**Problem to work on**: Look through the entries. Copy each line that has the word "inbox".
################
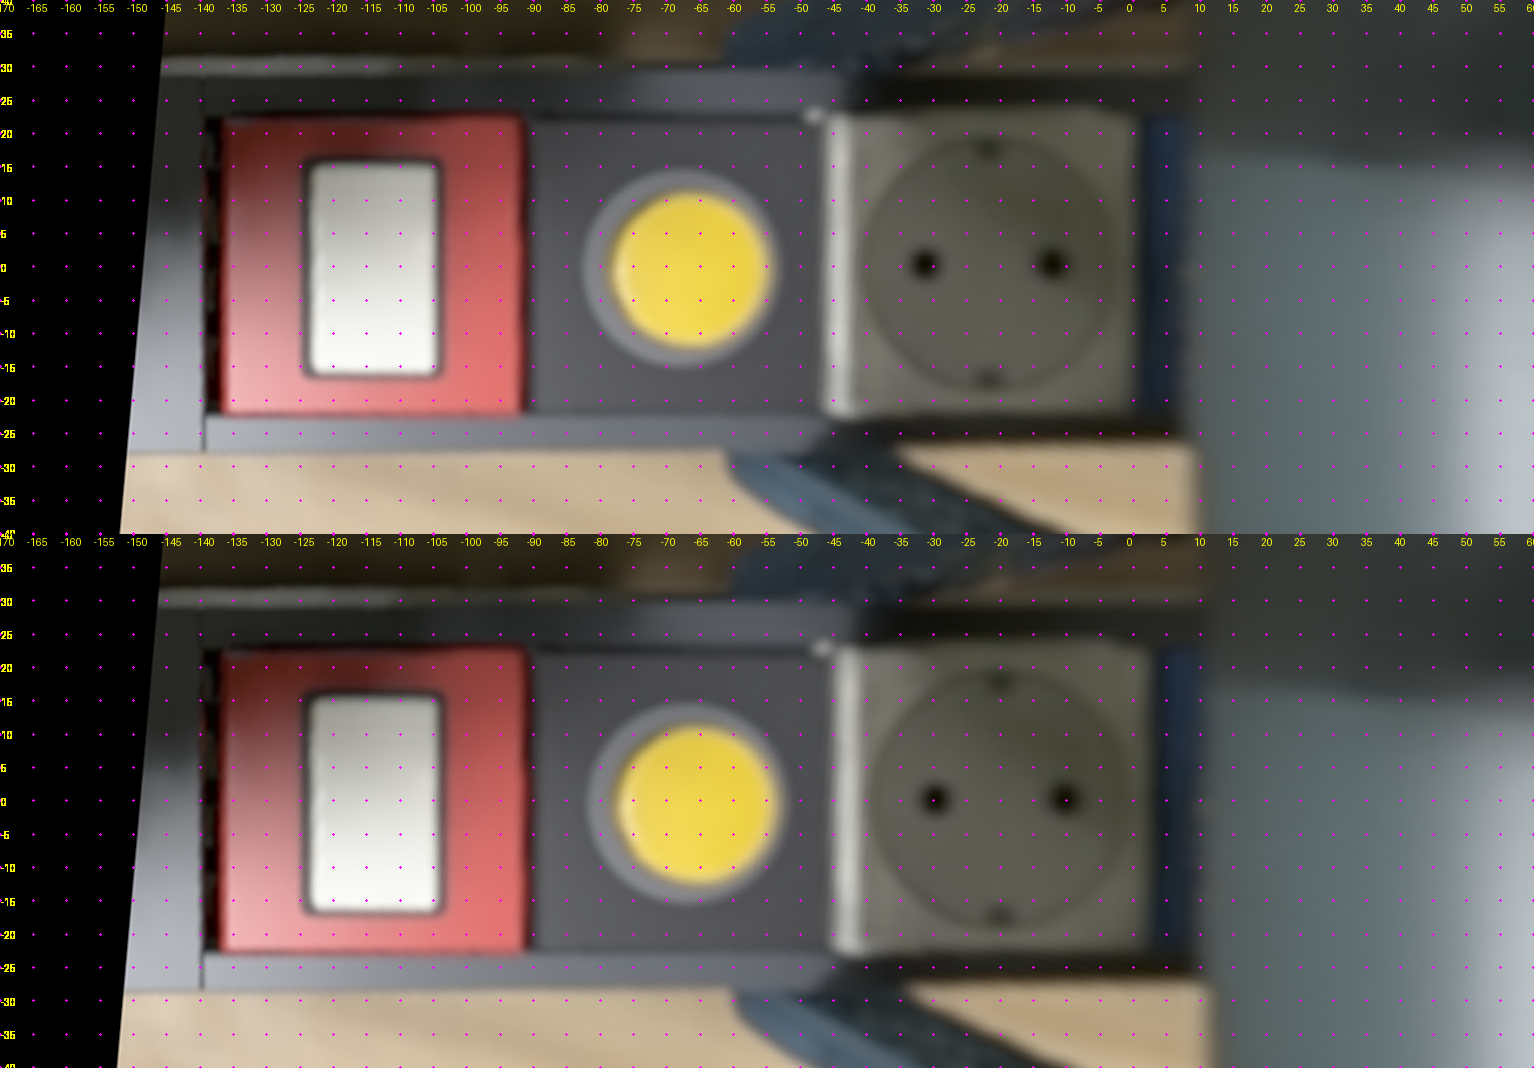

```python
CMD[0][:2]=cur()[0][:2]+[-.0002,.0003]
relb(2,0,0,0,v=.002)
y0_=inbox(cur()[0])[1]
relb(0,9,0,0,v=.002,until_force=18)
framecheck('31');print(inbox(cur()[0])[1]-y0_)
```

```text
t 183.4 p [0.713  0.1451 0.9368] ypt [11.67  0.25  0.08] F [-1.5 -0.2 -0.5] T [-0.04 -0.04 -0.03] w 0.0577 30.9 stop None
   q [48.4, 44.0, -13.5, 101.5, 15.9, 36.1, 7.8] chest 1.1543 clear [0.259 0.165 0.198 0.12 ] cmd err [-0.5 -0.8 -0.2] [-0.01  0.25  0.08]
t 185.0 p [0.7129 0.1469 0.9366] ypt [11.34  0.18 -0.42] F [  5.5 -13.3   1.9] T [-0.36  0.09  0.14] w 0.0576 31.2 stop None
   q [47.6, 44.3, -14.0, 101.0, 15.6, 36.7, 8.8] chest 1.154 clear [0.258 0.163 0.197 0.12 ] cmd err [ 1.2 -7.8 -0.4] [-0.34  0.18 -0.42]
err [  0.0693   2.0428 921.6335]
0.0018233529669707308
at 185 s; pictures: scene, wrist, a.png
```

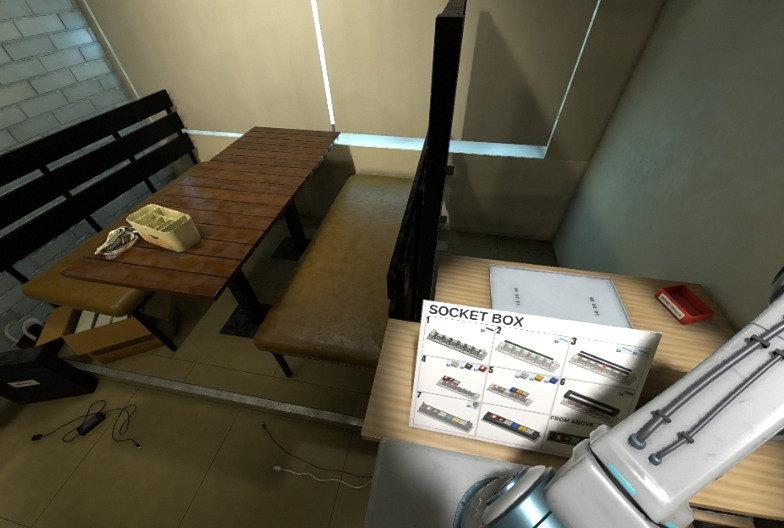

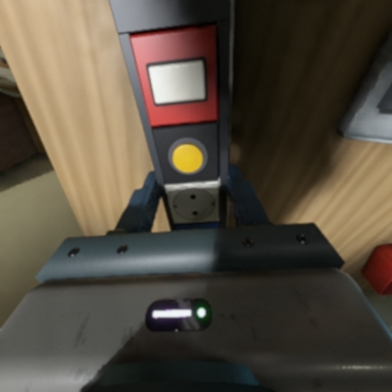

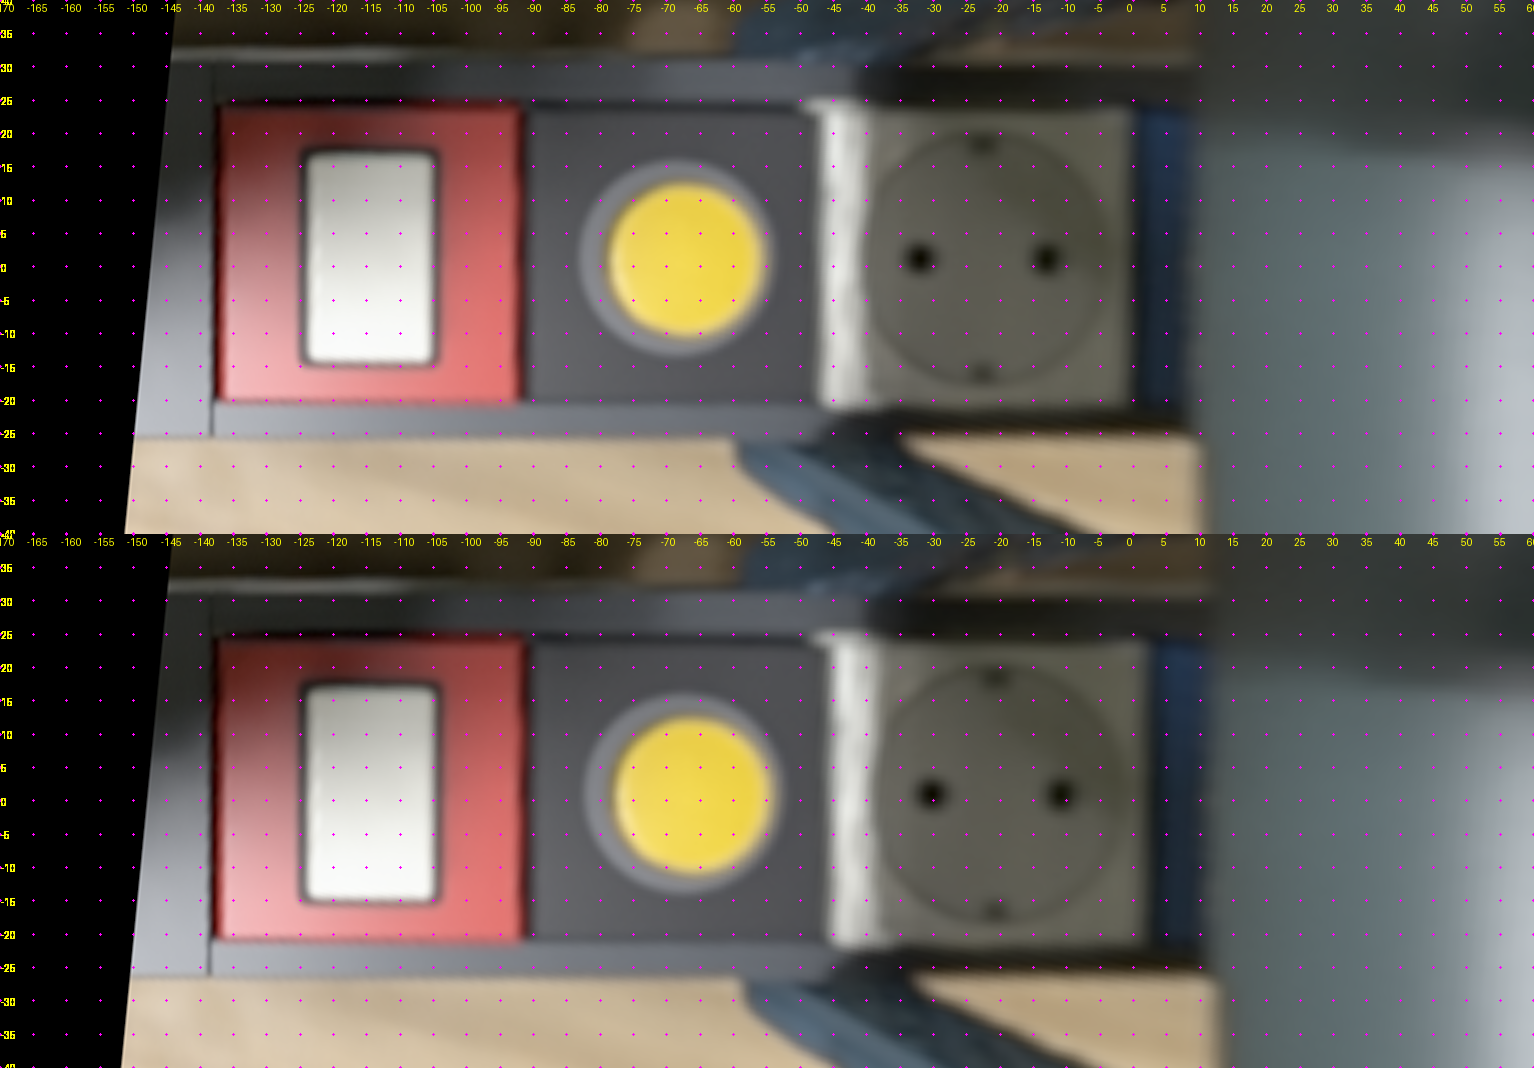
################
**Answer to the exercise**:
y0_=inbox(cur()[0])[1]
framecheck('31');print(inbox(cur()[0])[1]-y0_)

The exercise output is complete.